Our findings give further support to the assumption made by other authors (Friedmann et al. 2001) that the decrease of serum iron and transferrin saturation in female athletes does not correspond to a real iron deficit condition (Malczewska et al. 2000b). In particular, it has been hypothesized that the decrease of transferrin saturation is a major factor driving increased erythropoiesis and intestinal iron absorption (Roecker et al. 2005; Atanasiu et al. 2007). In fact, about half of our athletes with elevated sTfR levels did not show low-ferritin (<12 μg l–1). In athletes, this mechanism is needed to sustain the exercise induced increased RBC turnover and the loss of RBC by intravascular hemolysis, likely. In fact, we noted that low-haptoglobin levels were almost fourfold more frequent in athletes compared to controls. Low-haptoglobin is considered the most sensitive indicator of intravascular hemolysis. It can be inferred that sport training causes a low-grade hemolysis, that is detected by reduced haptoglobin concentrations even in the absence of serum bilirubin elevation.

Strength of our study is that we examined an ethnically homogenous population of white Italian women, in a rather narrow interval of age (23.5 ± 4.68 years) and BMI (20.9 ± 2.25 kg m–2). On the other hand, as ethnic differences were noted for hematologic indices (Malcovati et al. 2003), our data could not take into account effects of physical training on women belonging to other ethnic groups, and/or of older/younger age, and/or with higher BMI (Ramakrishnan et al. 2002).
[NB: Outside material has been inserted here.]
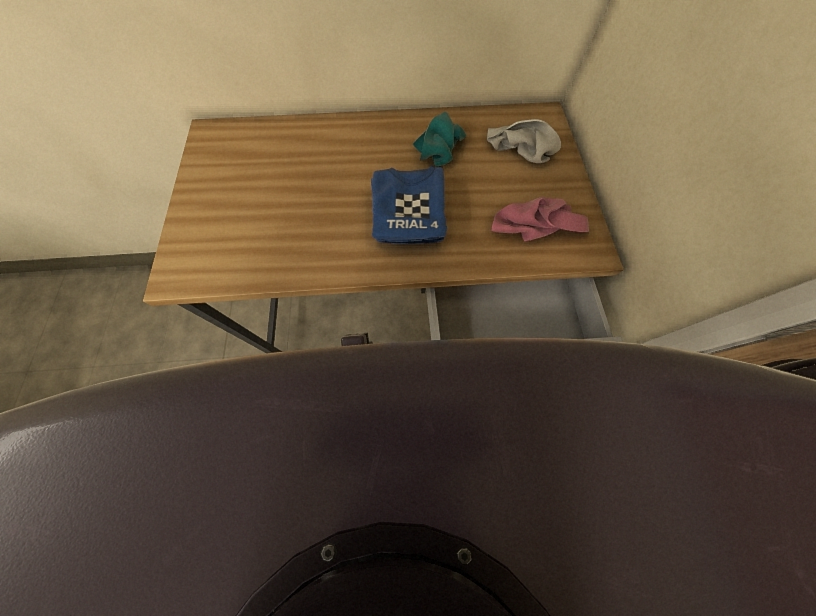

Overall, our study documented an altered iron status in recreational athletes, but did not find negative effects of exercise on iron stores and Hb concentrations in young female athletes.

Recreational athletes were not invited to check and take care of their iron status like elite athletes, despite non-elite athletes account for a much larger proportion of the female population than elite athletes. We found that almost a fifth of athletes have anemia and a third have iron deficiency, as these conditions are detrimental to physical activity, our findings support a greater attention to iron status of young women performing recreational physical exercise.